Todo esto había comenzado a las tres y treinta, cuando llegué a su pequeña casa del reparto Pueblo Nuevo. La puerta estaba abierta y sentado de frente a la calle ante la luz inesperadamente tórrida de otro día de noviembre un hombre de bigotes y gorras me recibía con amabilidad. Era su hermano Segundo Prats. “Viene todos los días a conseguir un pan”, dijo Delfín.
Conseguir es una palabra que a veces extraño para mal en Buenos Aires. Conseguir quiere decir en Cuba comprar a sobreprecio el extra de algún producto indispensable. Nos saludamos. Me siento. Espero.

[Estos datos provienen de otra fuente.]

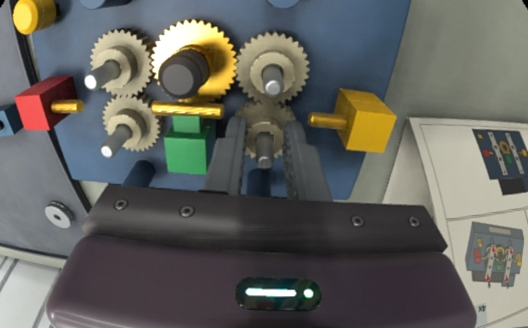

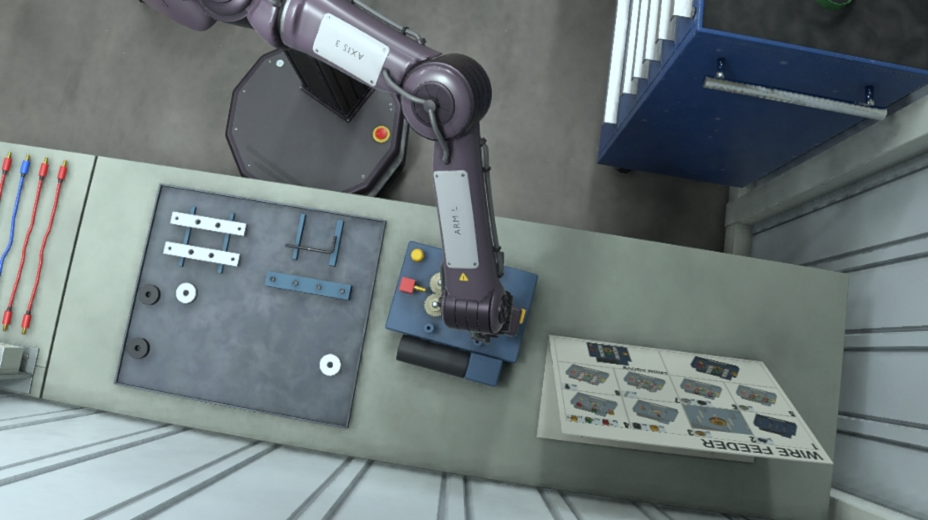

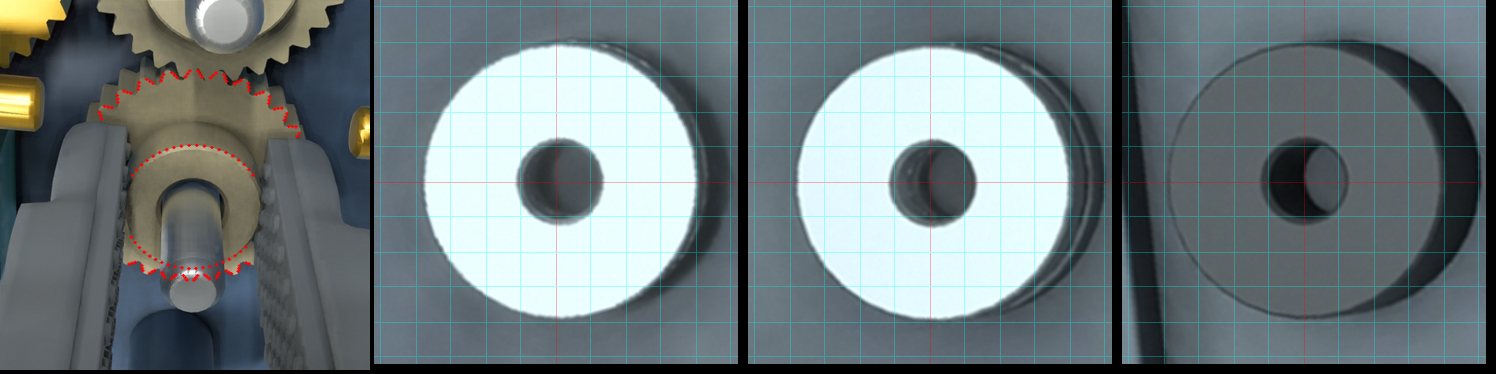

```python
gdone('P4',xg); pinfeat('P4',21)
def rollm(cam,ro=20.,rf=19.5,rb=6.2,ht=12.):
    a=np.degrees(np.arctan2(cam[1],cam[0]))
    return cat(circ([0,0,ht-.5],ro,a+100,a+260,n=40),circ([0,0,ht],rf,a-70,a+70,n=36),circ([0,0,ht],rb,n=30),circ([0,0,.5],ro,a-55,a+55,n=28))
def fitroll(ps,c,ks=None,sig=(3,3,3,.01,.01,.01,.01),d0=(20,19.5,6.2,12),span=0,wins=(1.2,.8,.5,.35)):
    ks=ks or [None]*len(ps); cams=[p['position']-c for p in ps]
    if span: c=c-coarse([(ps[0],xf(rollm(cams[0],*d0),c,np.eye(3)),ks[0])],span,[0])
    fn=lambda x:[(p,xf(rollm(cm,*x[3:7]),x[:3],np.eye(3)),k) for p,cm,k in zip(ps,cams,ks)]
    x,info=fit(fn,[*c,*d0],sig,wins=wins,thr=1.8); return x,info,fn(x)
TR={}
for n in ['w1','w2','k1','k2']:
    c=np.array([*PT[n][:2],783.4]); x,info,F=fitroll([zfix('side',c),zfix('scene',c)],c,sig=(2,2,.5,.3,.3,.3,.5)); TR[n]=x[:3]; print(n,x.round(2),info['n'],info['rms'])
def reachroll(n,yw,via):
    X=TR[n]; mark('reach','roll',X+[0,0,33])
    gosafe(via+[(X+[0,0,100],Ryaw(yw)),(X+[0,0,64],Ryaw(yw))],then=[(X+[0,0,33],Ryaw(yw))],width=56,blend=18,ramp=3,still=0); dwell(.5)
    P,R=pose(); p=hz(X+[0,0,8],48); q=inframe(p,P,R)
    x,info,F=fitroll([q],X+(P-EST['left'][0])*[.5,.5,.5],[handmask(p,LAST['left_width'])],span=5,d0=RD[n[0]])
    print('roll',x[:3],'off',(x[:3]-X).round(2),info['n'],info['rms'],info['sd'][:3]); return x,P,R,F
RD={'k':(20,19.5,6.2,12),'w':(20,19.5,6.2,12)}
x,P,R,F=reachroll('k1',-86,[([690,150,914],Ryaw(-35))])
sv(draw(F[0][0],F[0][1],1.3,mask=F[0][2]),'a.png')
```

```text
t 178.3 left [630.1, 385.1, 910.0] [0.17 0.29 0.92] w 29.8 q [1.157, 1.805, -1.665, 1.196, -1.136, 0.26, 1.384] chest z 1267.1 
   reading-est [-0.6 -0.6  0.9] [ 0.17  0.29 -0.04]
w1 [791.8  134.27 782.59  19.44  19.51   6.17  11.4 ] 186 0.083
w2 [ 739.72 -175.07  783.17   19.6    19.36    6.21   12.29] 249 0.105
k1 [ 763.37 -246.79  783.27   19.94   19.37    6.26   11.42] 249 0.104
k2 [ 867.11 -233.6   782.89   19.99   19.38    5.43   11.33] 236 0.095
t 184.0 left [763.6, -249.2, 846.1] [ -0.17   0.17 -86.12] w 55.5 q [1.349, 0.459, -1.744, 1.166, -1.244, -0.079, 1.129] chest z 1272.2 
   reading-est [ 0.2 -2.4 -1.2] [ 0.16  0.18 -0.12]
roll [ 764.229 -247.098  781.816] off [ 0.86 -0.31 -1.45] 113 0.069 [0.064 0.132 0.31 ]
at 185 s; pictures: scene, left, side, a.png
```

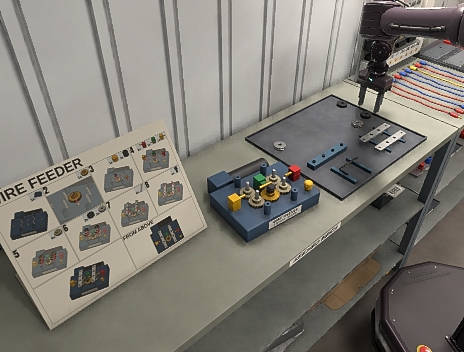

Delfín pasaba del cuarto a la cocina y de la cocina al cuarto. Ambas secciones de la casa quedan separas solo por el recibidor, un pasillo de un metro de ancho por metro y medio de largo. Sobre un sofá de madera me encontré el número 4 de La Gaceta de Cuba en cuya portada descubrí la obra “La noticia que no vende” del artista cubano Wilfredo Prieto.
Una taza de café todavía caliente ante mis ojos. Miré detrás y vi una hornilla sobre la que dentro de una olla temblaban unas yucas. Delfín estaba diciendo que enseguida saldríamos y empecé a sorber de la tacita mientras releía la reseña sobre El huracán y la palma escrita por la investigadora y ensayista cubana Cira Romero.
Segundo hablaba de la familia, y de La Cuaba, donde nació Delfín; trataba de entablar una conversación con él y a la vez leía a Romero: “Si bien Delfín cumple este año setentaitrés, su poesía participa en un espacio donde las mutaciones a que el alma está sujeta permanecen en el centro mismo del misterio encerrado en el humano entendimiento que busca, sondea, examina y hasta muerde para animar así el golpe de la temeridad y de los años. La juventud de su voz goza del privilegio de descorrer el velo del tiempo, el suyo y el de los demás…”
Sin que hubiera terminado la lectura, Delfín dijo estar listo, y apareció ante mí pasándole un brazo por los hombros al hermano, como para una foto. Se había vestido con camisa azul de mangas cortas, pantalón crema, zapatos grises, del tipo que en Argentina llaman borcegos. “Nos vamos”, dijo.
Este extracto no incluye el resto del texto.